5)自分の好きなクルマやグレードが選べる「オートローン」
素直に「ローン」で購入するという手段を選べば、リセールバリューを気にせずグレードやボディカラーといった仕様を選ぶことができるのはクルマ好きとしてはメリットだろう。場合によっては6年ほどの長期支払いになるケースもあるだろうが、いずれにしてもローンを完済すれば、所有者も自分になり名実ともに愛車を手に入れることができる。
ただし、長期ローンを組むほどトータルでの金利負担が大きくなってしまうのはデメリットだ。

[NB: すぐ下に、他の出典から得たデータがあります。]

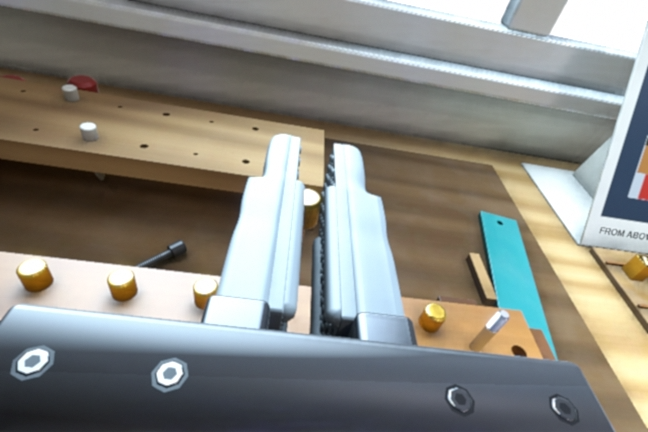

一方で、ディーラー系のローンを利用すると値引きが大きくなる傾向もある。そのあたりのトータルでの支払い額についてしっかりと計算して検討するのが賢いローンの利用法だ。
6)長期保有するならもっともローコスト「現金払い」
購入時の負担は大きいが、トータルでの支払い額についてはもっとも抑えることができるのが「現金払い」だ。金利もかからなければ、リースのような違約金も発生しない。さらに納車されたときから車検証の所有者欄に自分の名前が入っているのは、マニアックだが所有欲を満たしてくれる。

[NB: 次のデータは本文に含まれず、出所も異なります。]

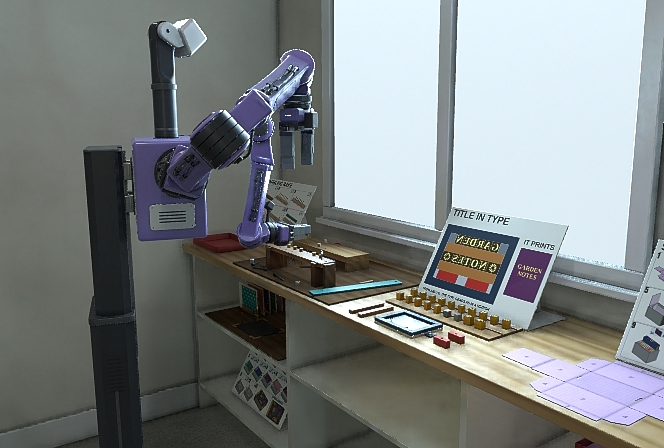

欲しいクルマの購入費用をポンと支払えるだけの余裕があれば、まったくデメリットのない買い方ともいえるが、欲しいクルマを現金で買うために貯金を続けているというのは人生として見ると損といえる面もある。本当は若いときに乗りたかったのに、お金が溜まったときにはライフステージが変わってしまい、購入に踏み切れなかったとなれば、なんのために我慢してきたかわからない。そうであればローンでもなんでも利用して、乗りたいときに乗ってしまうのが、カーライフとしては充実しているかもしれない。
7)ホンダから登場! 現金購入と残価設定のハイブリッドタイプ
では、金利負担をなくして、なおかつ貯金が目標まで達していなくても新車を買う方法はあるのか。じつは「ある」のだ。それがホンダ系ディーラーのはじめた「バリ保」と呼ばれる買い方で、現金購入と残価設定ローンを足して割ったような仕組み。
毎月の面倒な支払いや金利負担をなくすことができる新しい新車の買い方だ。ただし、こちらも3年後に本当に所有しようと思ったら、残価を一括で支払う必要がある。そのため、結局は3年間お金を貯めておかなくてはいけない。ただし、現金購入でもできるという予算のあるユーザーが「バリ保」を利用することで、余った予算を投資してうまく回すことができれば、3年後には資産が増えている可能性もある。もちろん、減ってしまう可能性もあるので、捕らぬ狸の皮算用にならないよう気をつけてもらいたい。